Matthew Snyder is also, by any honest reading of the record, a product and a casualty of the system he is about to be prosecuted by.
He was homeless. The state of New Hampshire does not have enough shelter beds for its unsheltered, and did not have one for him. He was on probation from a prior drug offense, which means the state’s own supervisory apparatus had a regular, documented, structural relationship with him — and used it to do nothing upstream. He was living in a tent on state-owned rail land because the state permitted the tent to be there. He was living next to a methadone clinic whose funding, like every community behavioral health line item in New Hampshire, has been under sustained pressure for years.
Ten months before this arrest, Matthew Snyder was the victim of an armed robbery and shooting inside that tent, under the Water Street bridge. He nearly died. The state’s answer to that near-fatal event was to allow him to remain unhoused for ten more months, during which he relocated twice, first to the woods behind the methadone clinic, then to the encampment behind the 7-Eleven where he was eventually arrested. No housing intervention. No treatment intervention. No probation-officer-triggered re-entry plan. Nothing.

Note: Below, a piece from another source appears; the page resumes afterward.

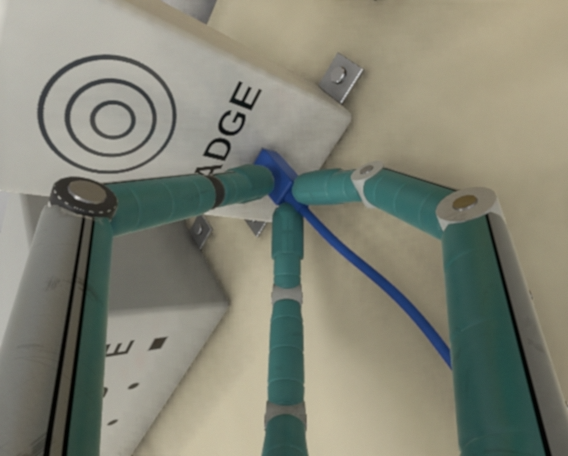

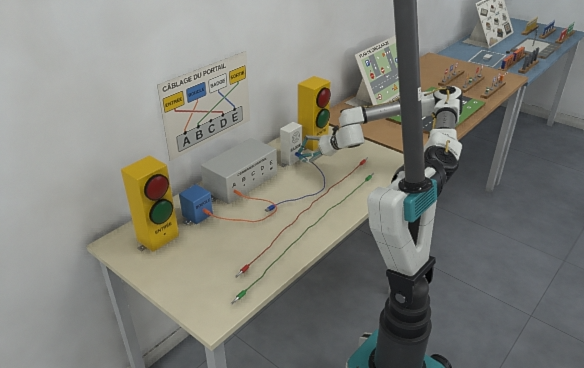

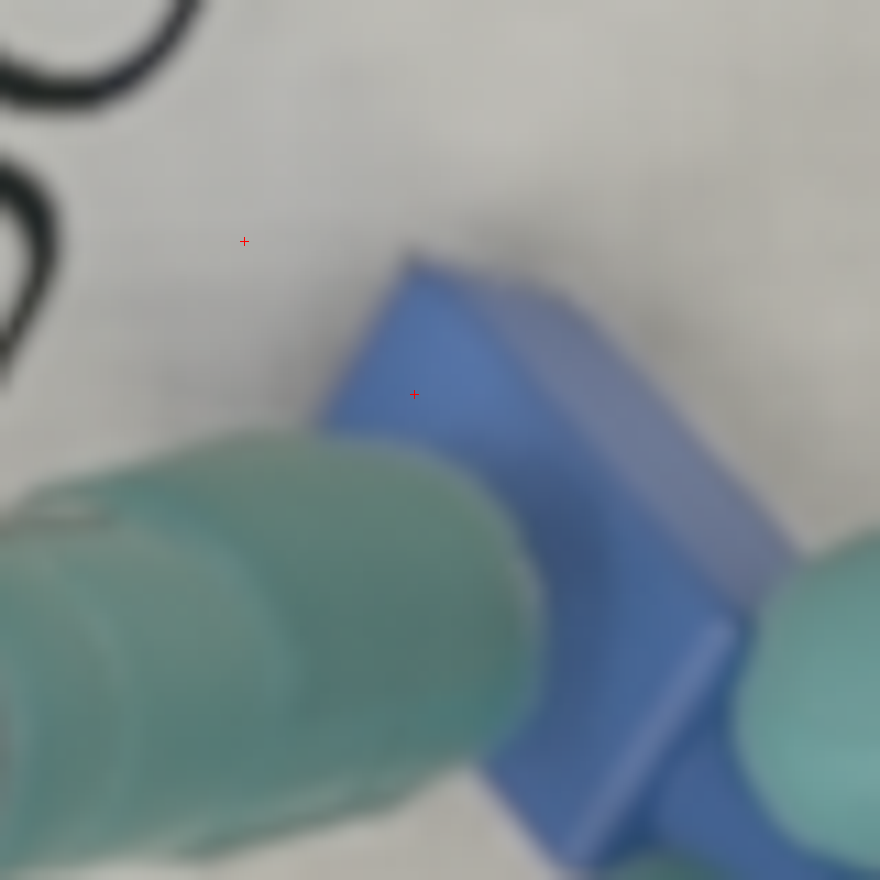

If your probation officer, your housing policy, your shelter system, your methadone clinic, your community mental health center, your emergency department, and your state police all see you — together, for months, in the same tent — and the only agency that moves on you is the one with the warrant, you were not only a perpetrator. You were also the product. You were the predictable, statistically expected, fully foreseeable output of a system designed, funded, and run to produce exactly you.
Snyder made his own choices. He also lived inside a set of conditions the state of New Hampshire had curated for him and for several hundred people like him. Both of those sentences are true. The first does not cancel the second. A justice system that understands only the first and ignores the second is not a justice system. It is a sorting mechanism.

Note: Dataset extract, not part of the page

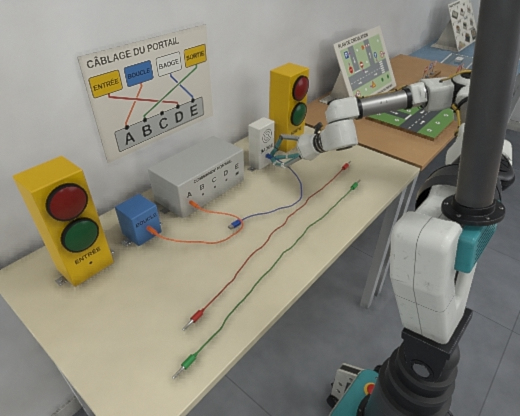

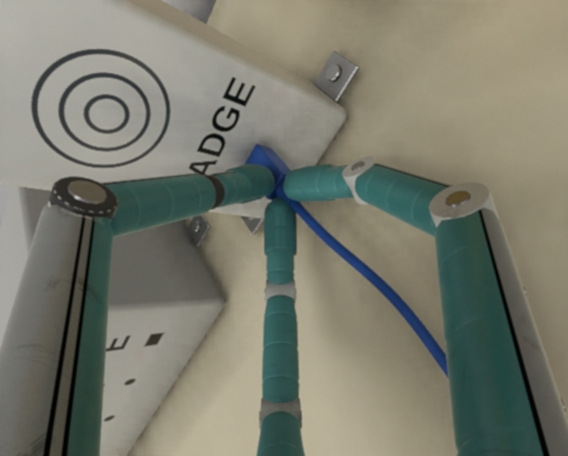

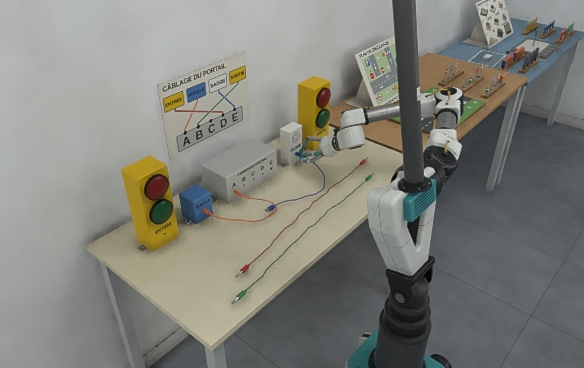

That is the context the Concord Police Department’s press release did not provide, and it is the context this column exists to supply.
A justice system that understands only one side of that ledger is not a justice system. It is a sorting mechanism.
The Math the State Would Prefer You Not Do
The New Hampshire Department of Corrections runs on an annual budget of roughly $128.3 million to hold a 2025 inmate population of approximately 1,970. Divide those two numbers. You get roughly $63,000 per inmate per year — and that figure does not include any of the county jail time, the DEA’s investigative cost, the Hillsborough County task force’s cost, the Concord detective’s eight months of hours, the court-appointed defense counsel, the prosecutor’s office, the judge’s time, the K-9 unit, the manhunt, or the cost of whoever is already filling Snyder’s spot at that corner before his indictment is transcribed.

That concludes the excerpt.